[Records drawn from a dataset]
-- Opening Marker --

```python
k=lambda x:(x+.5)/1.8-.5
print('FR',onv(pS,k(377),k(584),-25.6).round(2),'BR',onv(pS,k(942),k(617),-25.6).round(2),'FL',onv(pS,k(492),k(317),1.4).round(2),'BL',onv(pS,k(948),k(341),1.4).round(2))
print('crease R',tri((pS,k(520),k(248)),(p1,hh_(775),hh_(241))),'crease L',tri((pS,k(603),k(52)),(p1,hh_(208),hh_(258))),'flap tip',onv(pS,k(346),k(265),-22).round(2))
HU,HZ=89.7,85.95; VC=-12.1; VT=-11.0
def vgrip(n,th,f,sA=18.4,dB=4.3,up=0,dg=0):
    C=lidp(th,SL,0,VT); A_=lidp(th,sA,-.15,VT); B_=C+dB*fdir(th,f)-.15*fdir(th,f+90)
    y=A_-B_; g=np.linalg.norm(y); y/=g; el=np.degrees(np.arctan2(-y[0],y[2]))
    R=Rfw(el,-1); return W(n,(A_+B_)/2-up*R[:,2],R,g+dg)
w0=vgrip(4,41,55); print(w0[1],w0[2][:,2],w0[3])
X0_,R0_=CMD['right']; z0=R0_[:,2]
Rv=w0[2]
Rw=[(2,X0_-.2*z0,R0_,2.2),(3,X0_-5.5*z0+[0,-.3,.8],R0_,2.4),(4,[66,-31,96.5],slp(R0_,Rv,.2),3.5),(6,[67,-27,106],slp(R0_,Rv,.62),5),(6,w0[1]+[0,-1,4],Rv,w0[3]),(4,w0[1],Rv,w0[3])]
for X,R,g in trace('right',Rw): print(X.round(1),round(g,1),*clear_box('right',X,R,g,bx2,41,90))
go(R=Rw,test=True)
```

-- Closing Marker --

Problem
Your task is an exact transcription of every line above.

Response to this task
```python
k=lambda x:(x+.5)/1.8-.5
print('FR',onv(pS,k(377),k(584),-25.6).round(2),'BR',onv(pS,k(942),k(617),-25.6).round(2),'FL',onv(pS,k(492),k(317),1.4).round(2),'BL',onv(pS,k(948),k(341),1.4).round(2))
print('crease R',tri((pS,k(520),k(248)),(p1,hh_(775),hh_(241))),'crease L',tri((pS,k(603),k(52)),(p1,hh_(208),hh_(258))),'flap tip',onv(pS,k(346),k(265),-22).round(2))
HU,HZ=89.7,85.95; VC=-12.1; VT=-11.0
def vgrip(n,th,f,sA=18.4,dB=4.3,up=0,dg=0):
    C=lidp(th,SL,0,VT); A_=lidp(th,sA,-.15,VT); B_=C+dB*fdir(th,f)-.15*fdir(th,f+90)
    y=A_-B_; g=np.linalg.norm(y); y/=g; el=np.degrees(np.arctan2(-y[0],y[2]))
    R=Rfw(el,-1); return W(n,(A_+B_)/2-up*R[:,2],R,g+dg)
w0=vgrip(4,41,55); print(w0[1],w0[2][:,2],w0[3])
X0_,R0_=CMD['right']; z0=R0_[:,2]
Rv=w0[2]
Rw=[(2,X0_-.2*z0,R0_,2.2),(3,X0_-5.5*z0+[0,-.3,.8],R0_,2.4),(4,[66,-31,96.5],slp(R0_,Rv,.2),3.5),(6,[67,-27,106],slp(R0_,Rv,.62),5),(6,w0[1]+[0,-1,4],Rv,w0[3]),(4,w0[1],Rv,w0[3])]
for X,R,g in trace('right',Rw): print(X.round(1),round(g,1),*clear_box('right',X,R,g,bx2,41,90))
go(R=Rw,test=True)
```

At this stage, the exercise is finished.